Like 1040 out of 1095 days spent out of country when I applied for the renewal.
To be clear: what matters are the number of days IN Canada within the previous five years. To be in compliance with the Residency Obligation that requires 730 days IN Canada within the previous 1825 days.
Only if you made the PR card application BEFORE the fifth year anniversary of landing, would less than 1095 days outside Canada show you were in compliance with the RO. And that calculation needs to be based on days out of Canada since the day of landing, not just the most recent three years (1095 days).
BUT since your PR card has expired, it is clear you are past the fifth year anniversary of landing. So, for sure, your compliance with the PR RO requires at least 730 days IN Canada within the previous five years.
So, again, even if you met the RO as of the day the application was made, if you leave Canada and then have not been IN Canada at least 730 days within the five years prior to the day you return to Canada, your PR status will be at risk. (Again, there are many factors which will influence how much risk there is; so the risk will vary depending on YOUR particular facts and circumstances.)
Which brings this around to the observation by
@canuck78 which echoes my previous comments, regarding whether or not you have PERMANENTLY settled in Canada. If not, and you leave for an extended period of time, that will indeed significantly increase the risk of RO enforcement and losing PR status for inadmissibility.
The only way to avoid the risk of losing PR status is to STAY in Canada long enough to be in RO compliance and NOT LEAVE Canada for any length of time that would result in not complying with the RO; that is, to ALWAYS have spent at least 730 days IN Canada within the previous five years.

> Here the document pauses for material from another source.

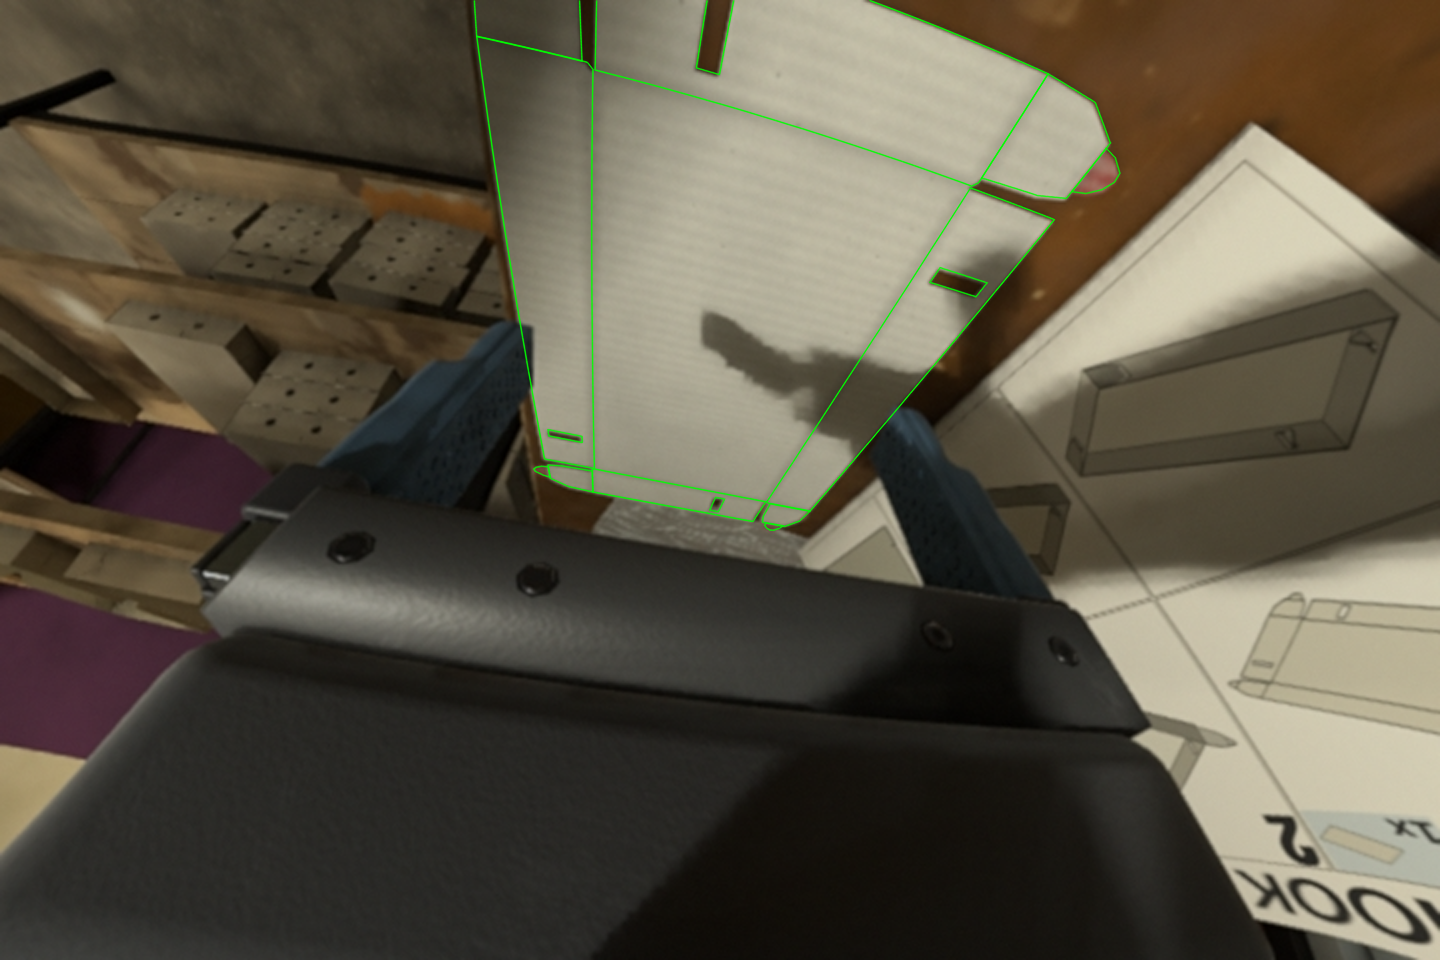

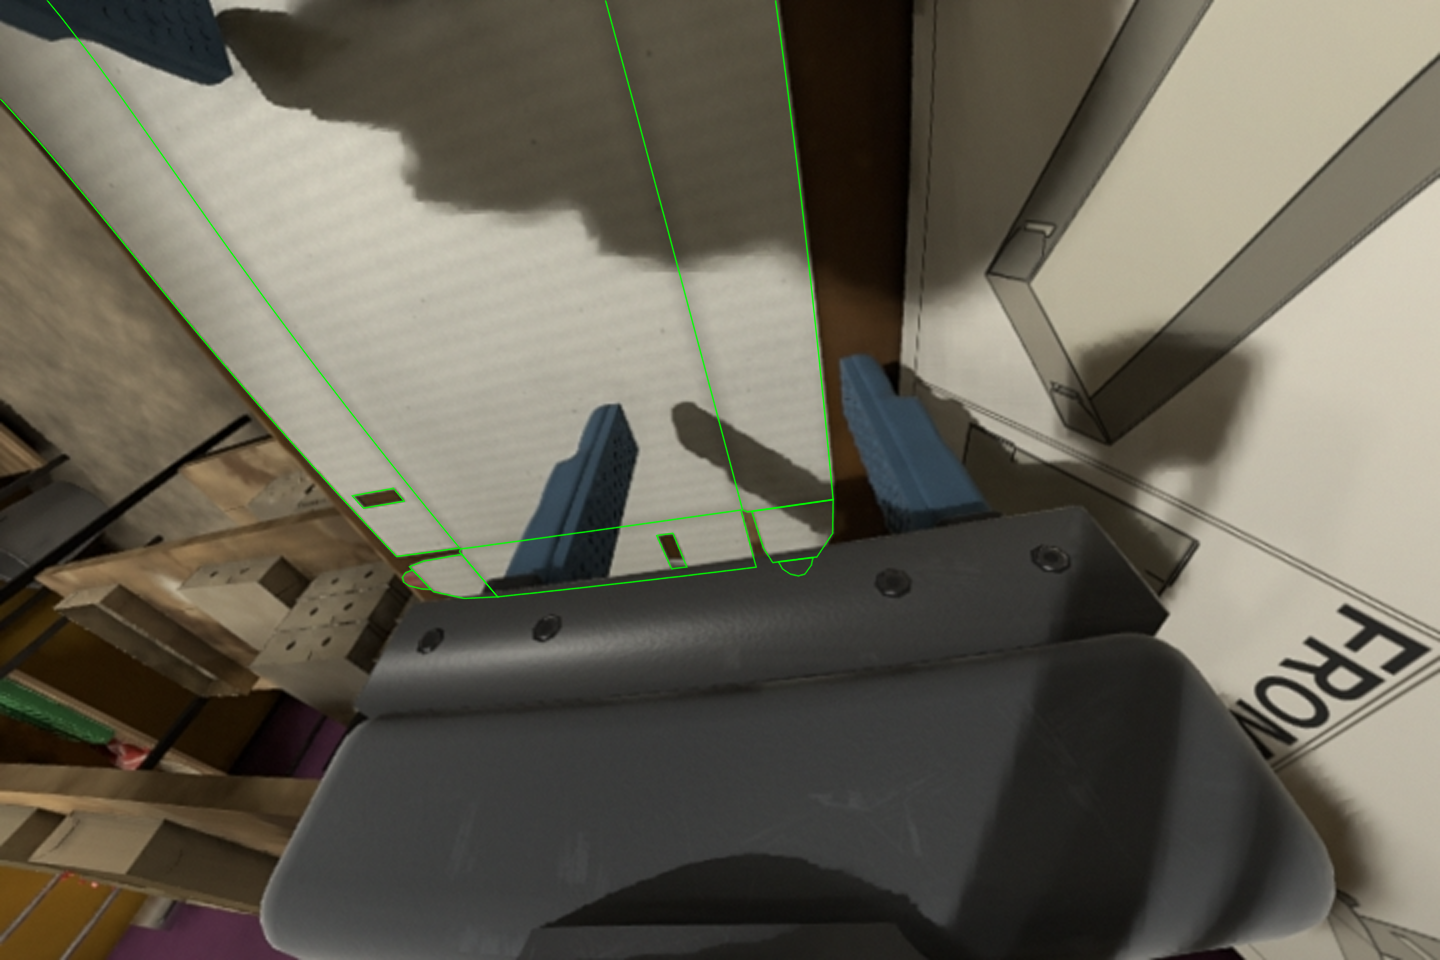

If only more people understood that. Those who are lucky enough to get away with it either had a compelling reason, a lenient processing officer, or lucky enough to get one of the so called “lazy, no good, incompetent, doesn’t do his/her job” officer that a lot of people complain about when their processing takes a long time.
Mostly yes.
It is worth clarifying, however, that the chances of getting waived through by a “
lazy, no good, incompetent, doesn’t do his/her job” border official are probably VERY LOW. Contrary to the commentary by some forum participants, CBSA officers tend to be professional, competent, diligent, and have a far better grasp of the relevant facts and circumstances than many here give them credit. Some of the slack given PRs might be, occasionally, in dereliction of duty, but it warrants remembering that
PRs are Canadians (not Foreign Nationals; this distinction made by IRPA)
and thus are due considerable deference.
That is, over and above the leniency hardwired into the 2/5 obligation itself, which allows PRs a great deal of deference in managing their personal life, allowing PRs broad flexibility with no questions asked, in addition to that the manner and means of enforcing the RO is also lenient and flexible. After all, even though in breach of the RO, unless the PR does something requiring a Residency Determination (RO compliance calculation) or otherwise triggers a RO compliance examination, Canada will NOT pursue enforcement of the RO. Thus, those PRs who have been given permission to actually enter Canada without triggering RO enforcement, despite being in breach of the RO, can stay, live, work, go to school, and so on, with no apprehension that IRCC or CBSA will come after them, no fear of inadmissibility prosecution (as long as they do not make an application requiring a Residency Determination UNTIL AFTER they have stayed long enough to be in compliance with the RO).
Another salient illustration of this is the difference made if a PR is abroad without a valid PR card. Big difference between that PR somehow getting to Canada and applying for permission to enter Canada at a PoE versus that PR applying for a PR Travel Document while abroad. The latter is PRESUMED to not have valid PR status. That is, the deference in enforcement given to PRs in Canada, and PRs physically entering Canada, does not apply when a PR is applying for a PR TD. This is a specific limitation on the deference given PRs as prescribed by statute.
There are a few forum participants, who appear (so it seems) motivated by an anti-immigrant agenda, who express disdain for the amount of deference and leniency exercised in RO enforcement.
In contrast, however, there are also more than a few PRs who mistake this deference and leniency for license, almost to the point of expecting they are entitled to keep PR status despite failing to stay in compliance with the RO. It can be difficult to fairly frame the nature and amount of risk, which will vary considerably. Leading back to the primary message:
The only way to avoid the risk of losing PR status is to STAY in Canada long enough to be in RO compliance and NOT LEAVE Canada for any length of time that would result in not complying with the RO; that is, to ALWAYS have spent at least 730 days IN Canada within the previous five years.